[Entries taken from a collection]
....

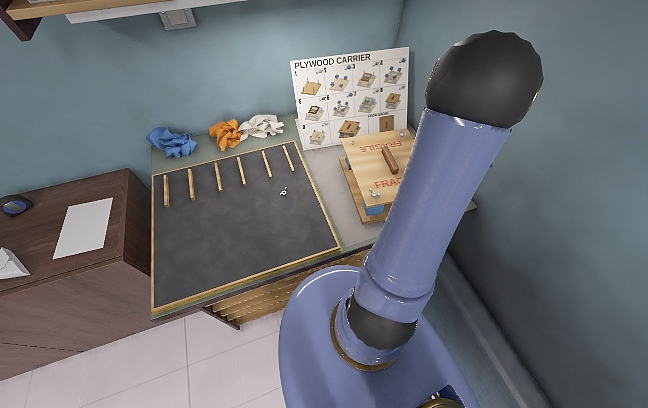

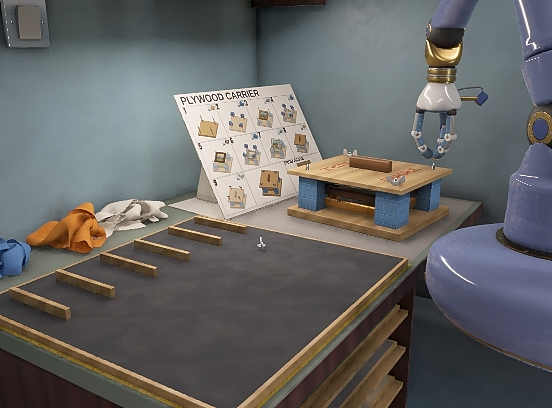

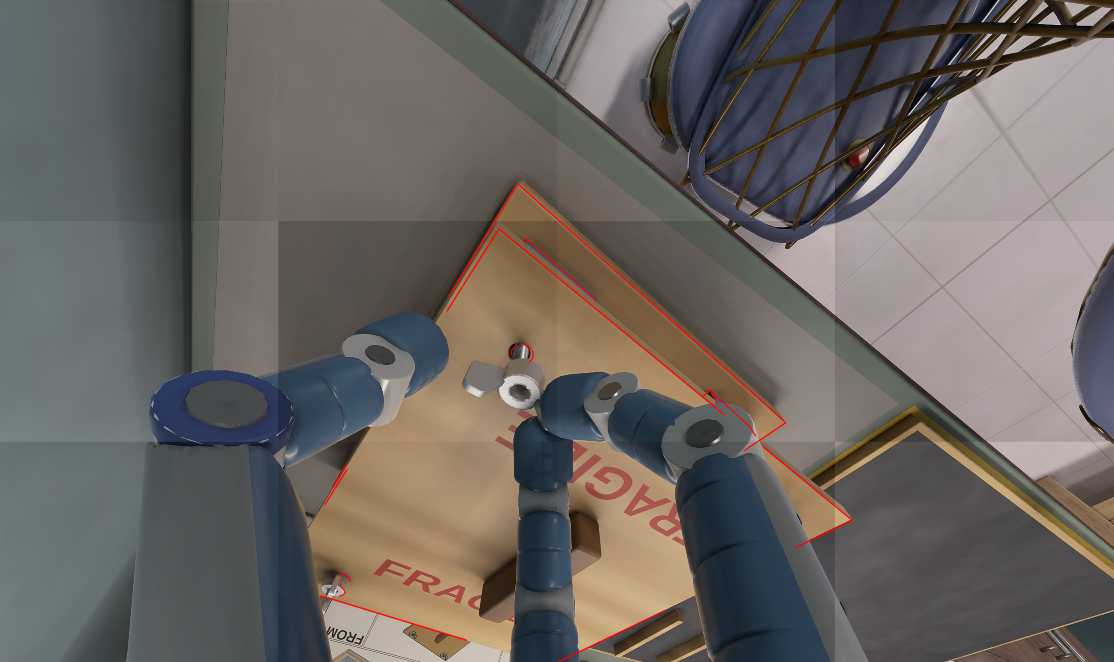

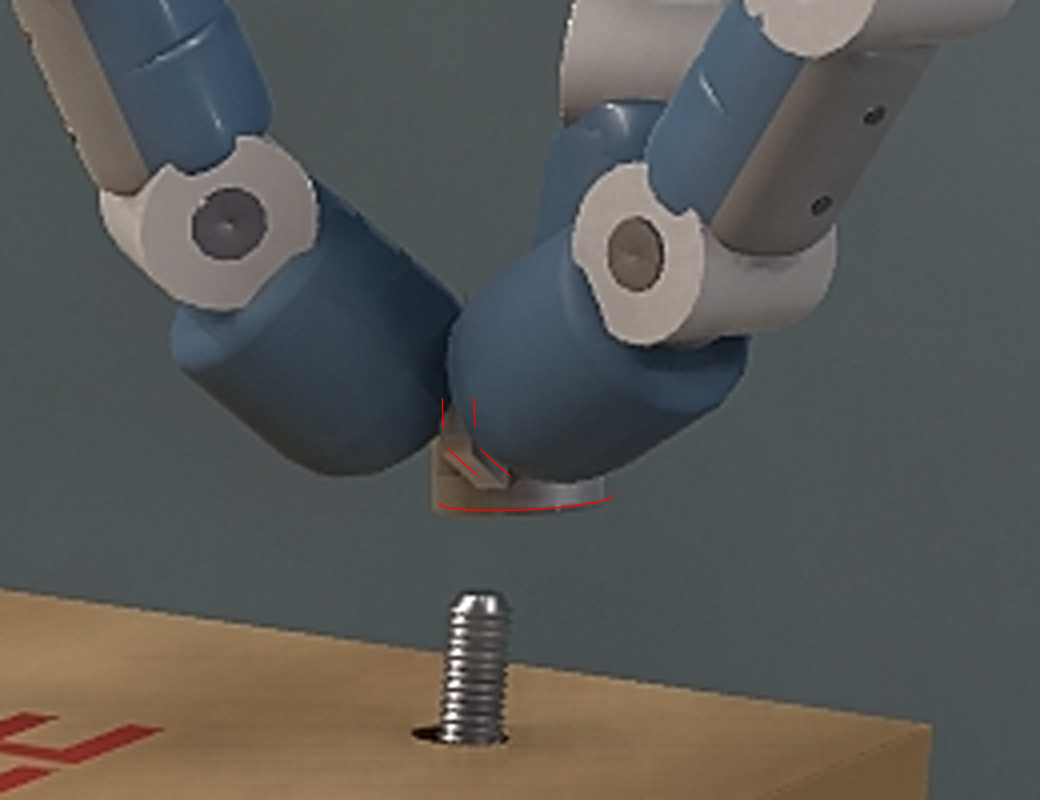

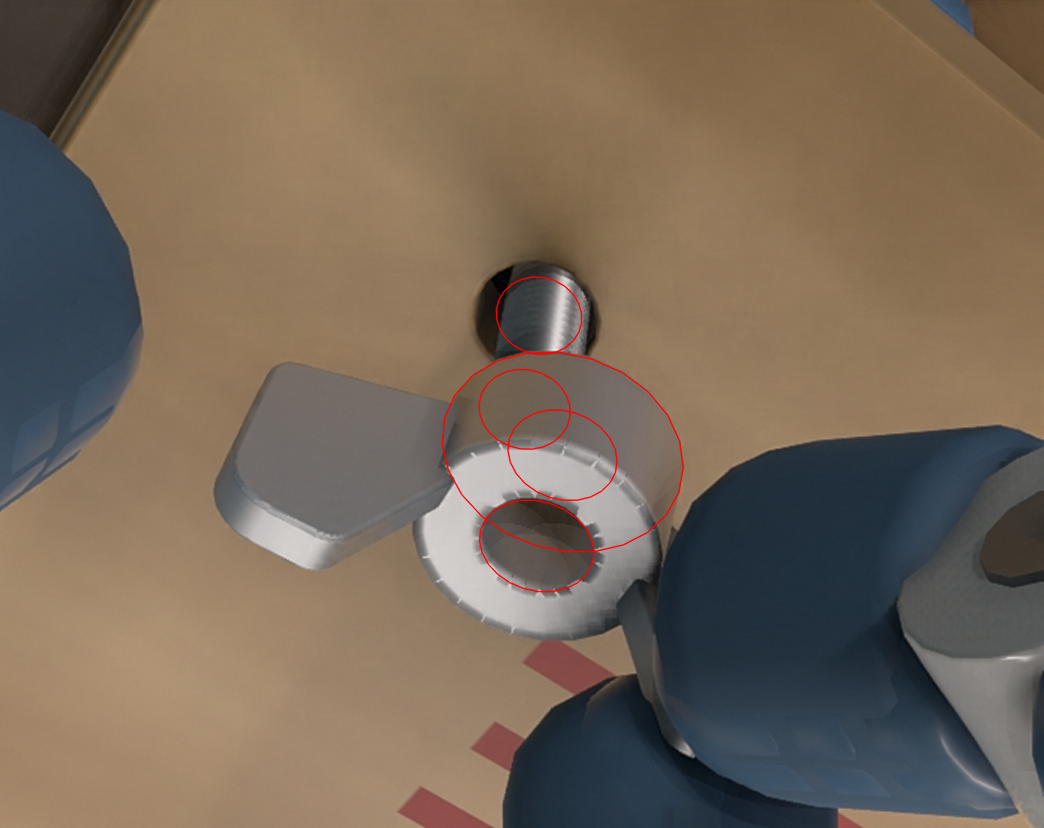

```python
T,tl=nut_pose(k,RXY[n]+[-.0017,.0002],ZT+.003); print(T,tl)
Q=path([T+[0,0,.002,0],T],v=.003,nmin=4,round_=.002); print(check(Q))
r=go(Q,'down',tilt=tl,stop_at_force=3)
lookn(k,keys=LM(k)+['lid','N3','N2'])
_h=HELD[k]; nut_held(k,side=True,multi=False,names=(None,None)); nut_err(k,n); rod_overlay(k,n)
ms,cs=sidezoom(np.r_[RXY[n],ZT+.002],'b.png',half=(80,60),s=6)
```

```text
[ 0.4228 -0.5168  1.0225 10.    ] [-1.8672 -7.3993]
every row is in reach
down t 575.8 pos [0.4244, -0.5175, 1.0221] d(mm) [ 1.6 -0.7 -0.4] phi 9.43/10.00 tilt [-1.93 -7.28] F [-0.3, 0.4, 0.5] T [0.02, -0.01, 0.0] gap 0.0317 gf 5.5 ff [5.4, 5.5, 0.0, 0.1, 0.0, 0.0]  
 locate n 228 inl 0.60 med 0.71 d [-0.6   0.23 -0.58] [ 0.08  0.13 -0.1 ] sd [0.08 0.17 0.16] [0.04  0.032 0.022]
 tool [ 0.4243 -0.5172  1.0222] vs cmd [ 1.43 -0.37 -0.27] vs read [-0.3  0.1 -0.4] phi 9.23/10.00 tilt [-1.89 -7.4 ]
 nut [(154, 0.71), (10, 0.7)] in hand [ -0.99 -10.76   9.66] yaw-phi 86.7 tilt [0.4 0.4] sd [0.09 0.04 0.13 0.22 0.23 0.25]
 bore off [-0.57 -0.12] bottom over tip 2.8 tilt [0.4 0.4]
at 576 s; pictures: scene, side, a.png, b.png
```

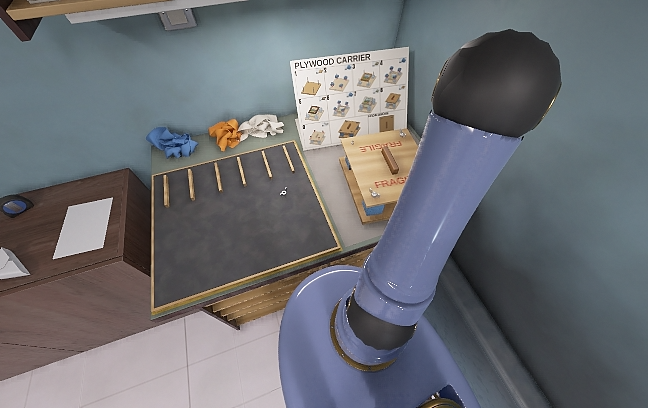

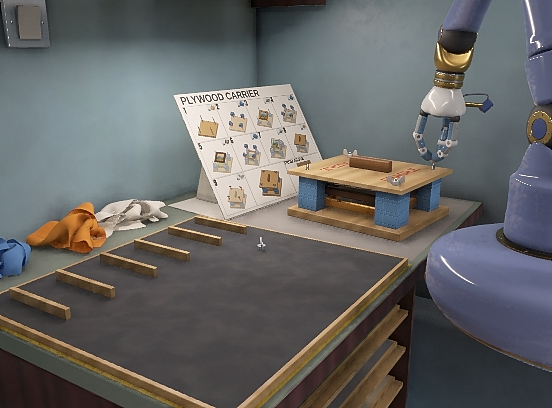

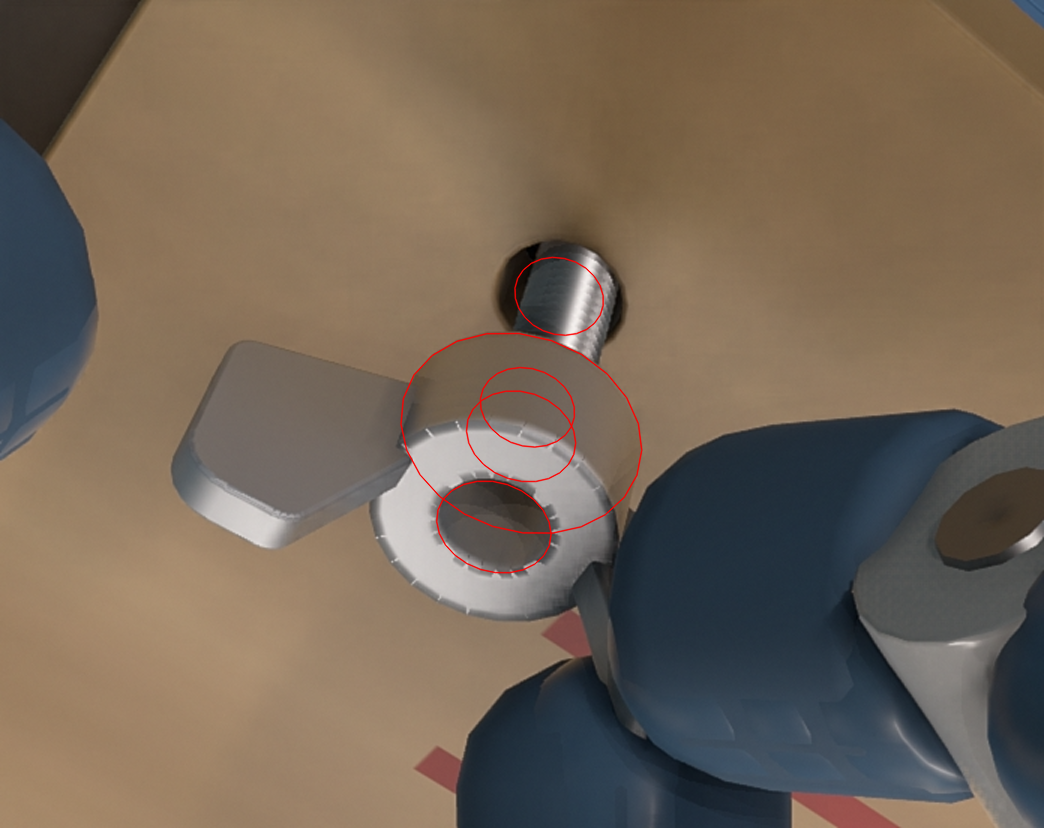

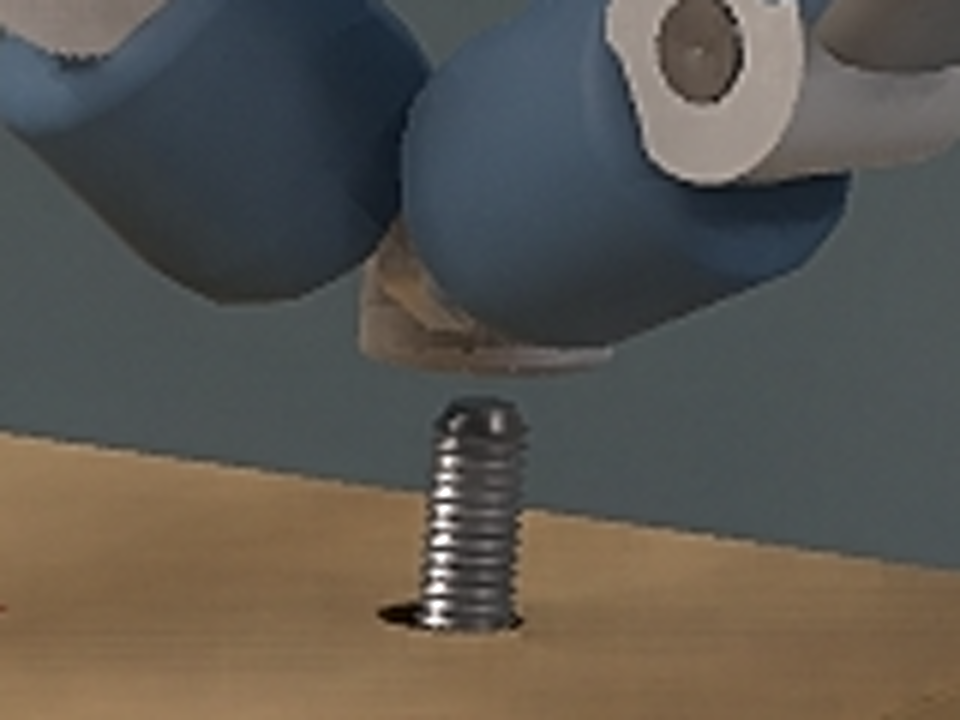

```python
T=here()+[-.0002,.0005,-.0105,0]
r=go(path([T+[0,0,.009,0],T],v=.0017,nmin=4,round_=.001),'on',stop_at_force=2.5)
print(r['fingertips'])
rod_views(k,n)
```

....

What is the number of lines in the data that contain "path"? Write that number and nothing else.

2